3. [Firmware] A basic input/output subsystem (BIOS) preloaded into a ROM

A typical PC fits this classification very well; but, there are many classes of computers that do not. E.g., some computer systems may not have a key board or a hard disk.

A program is a sequence of CPU instructions (also called machine code) structured in a very specific way. Software is a generic synonym for programs. Applications are a subclass of software.

The CPU can execute its instructions only when they are in RAM. We have so many programs that it is infeasible to leave them all sitting in RAM. The OS stores them on a HDD and loads them into RAM as needed.

We will explain in the lectures the "Fetch, Decode, and Execute cycle" of a CPU.

CPU can generate traps and faults.

Devices raise interrupts. Interrupt handling is done by the OS.

The moment a computer system is powered on, the firmware is in control of every piece of the hardware. On a PC, this firmware is called the BIOS (basic input output subsystem).

A computer system must not be shut down "ungracefully". All the running processes need to be informed of the impending shut down, and wait politely for them to terminate. This is known as graceful termination of the OS. Most systems can now detect a power failure, and initiate a shutdown. However, un-responding processes not withstanding, a shutdown cannot be postponed indefinitely, and the OS forcibly terminates.

There are many definitions of OS based on its typical functionality. From the book by Silbershatz and others: "What are the three main purposes of an operating system? Answer: (i) To provide an environment for a computer user to execute programs on computer hardware in a convenient and efficient manner. (ii) To allocate the separate resources of the computer as needed to solve the problem given.

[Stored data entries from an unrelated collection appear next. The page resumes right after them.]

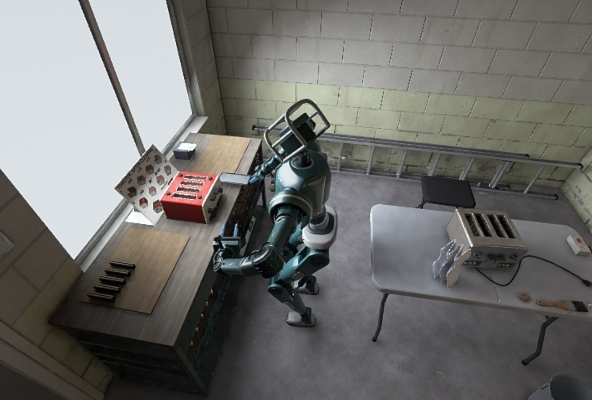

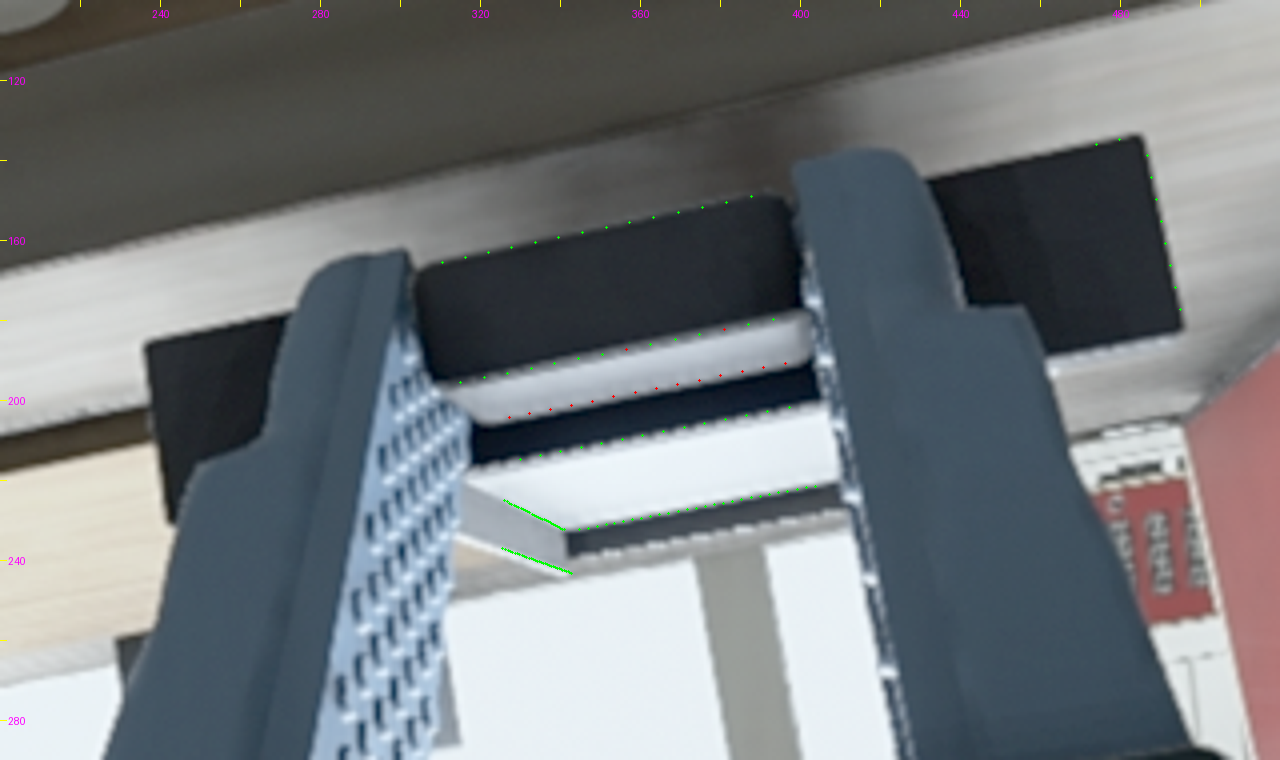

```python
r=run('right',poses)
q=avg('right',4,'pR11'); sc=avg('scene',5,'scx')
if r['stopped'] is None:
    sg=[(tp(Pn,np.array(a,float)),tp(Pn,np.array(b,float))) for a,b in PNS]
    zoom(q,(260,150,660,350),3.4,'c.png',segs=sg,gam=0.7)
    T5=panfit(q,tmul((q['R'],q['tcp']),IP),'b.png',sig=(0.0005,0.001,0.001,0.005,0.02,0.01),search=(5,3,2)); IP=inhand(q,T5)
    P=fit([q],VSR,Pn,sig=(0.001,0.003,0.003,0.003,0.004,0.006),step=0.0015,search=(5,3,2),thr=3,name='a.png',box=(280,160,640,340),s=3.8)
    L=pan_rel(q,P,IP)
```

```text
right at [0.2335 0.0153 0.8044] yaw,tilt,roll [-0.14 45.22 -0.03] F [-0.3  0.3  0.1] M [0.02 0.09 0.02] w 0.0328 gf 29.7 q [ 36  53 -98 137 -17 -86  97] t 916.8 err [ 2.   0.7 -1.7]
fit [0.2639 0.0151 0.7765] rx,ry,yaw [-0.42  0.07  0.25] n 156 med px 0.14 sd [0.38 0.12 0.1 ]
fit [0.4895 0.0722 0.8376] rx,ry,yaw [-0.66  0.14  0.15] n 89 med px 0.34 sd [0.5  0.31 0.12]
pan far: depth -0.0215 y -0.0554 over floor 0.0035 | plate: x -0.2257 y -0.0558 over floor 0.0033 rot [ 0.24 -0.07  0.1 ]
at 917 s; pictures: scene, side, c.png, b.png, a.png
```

The allocation process should be as fair and efficient as possible. (iii) As a control program it serves two major functions: (a) supervision of the execution of user programs to prevent errors and improper use of the computer, and (b) management of the operation and control of I/O devices."

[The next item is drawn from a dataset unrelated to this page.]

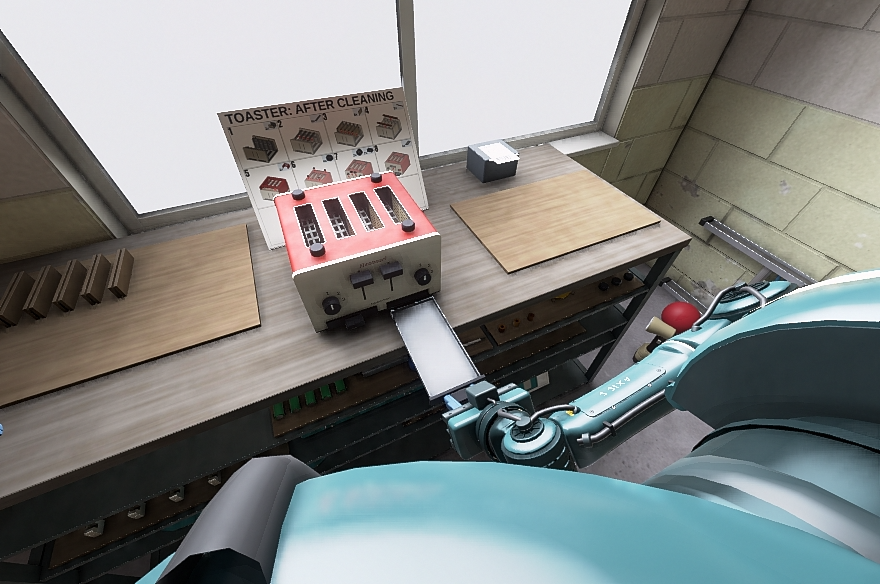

A very useful definition of an OS is based on its components. If we were to spread out all the code that constitutes an OS on a piece of cloth, we can then cut it up into the following components:

OS = VM + FileM + ProcM + Net + IO + UserM + (Boot) + [SysPrg]

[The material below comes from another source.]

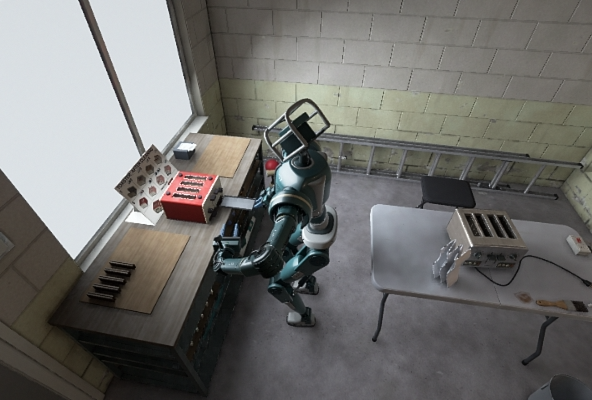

Strictly speaking, an OS does not include GUI, nor CLI. In the world of Linux, the GUI is provided by X11, Gnome and KDE software subsystems, and CLI by bash, csh, zsh or other such shells. These are not strictly part of the Linux OS. In the Windows world, the GUI is provided by (plain) Explorer, and the CLI by cmd or PowerShell. These are not strictly part of the Windows OS.

Programs like Word, Internet Explorer, Konqueror are applications. Visual Studio, g++, Active Python and such are (sub-) categorized as development tools.

The above components can also be combined and then re-divided into a kernel + initial ram disk components + drivers + interrupt handlers.

The code of system calls is not disjoint from the code of previously mentioned components. It is made of different pieces from these components. Linux and Windows have around 350 system calls each. The details of Linux syscalls can be found in the files:

-rw-r--r--  1 root root  1403 2010-01-03 06:57 /usr/include/sys/syscall.h
-rw-r--r--  1 root root 22041 2010-01-28 00:56 /usr/include/asm/unistd_64.h

Most of the OS stays RAM resident and dormant until (i) a system call is made by a process, (ii) a hardware interrupt causes a handler in the OS to run, or (iii) a software triggered even causes a handler in the OS to run. Consequently, viewing an OS only as a collection of processes is going to be incomplete.

The following is a severely pruned list of processes on a Linux PC as generated by the ps command. The process-id shown (except for 1) may change.

For a list of Windows processes, invoke Task Manager and then select Show processes from all users.

1. Powered on. BIOS->POST. ROM and RAM. CPU fetch-decode-execute cycle.
2. Discover boot device. Boot sectors. Boot device priority order.
3. Bring in and give control to the boot loader. Bring in v. "load"
4. Bring in and give control to OS loader. NTLDR, GRUB, etc. (http://en.wikipedia.org/wiki/GRUB)
5. OS kernel.
6. Cold versus warm boot. Cold as if power is just applied. Warm skips first few steps.

1. Linux init TBD 6. For Linux: process init is started. Process init (in Linux, and its counterpart in Windows) is in control of "normal" operation of a computer.
2. Ubuntu and other distributions use UUID (Universally Unique Identifier) to indicate the root device. From the Wiki: In its canonical form, a UUID consists of 32 hexadecimal digits, displayed in 5 groups separated by hyphens, for a total of 36 characters. For example: 550e8400-e29b-41d4-a716-446655440000 .
3. Linux distributions have many independent designs that can serve as init. Currently (2019), systemd is widely used. Among others are runit and openrc.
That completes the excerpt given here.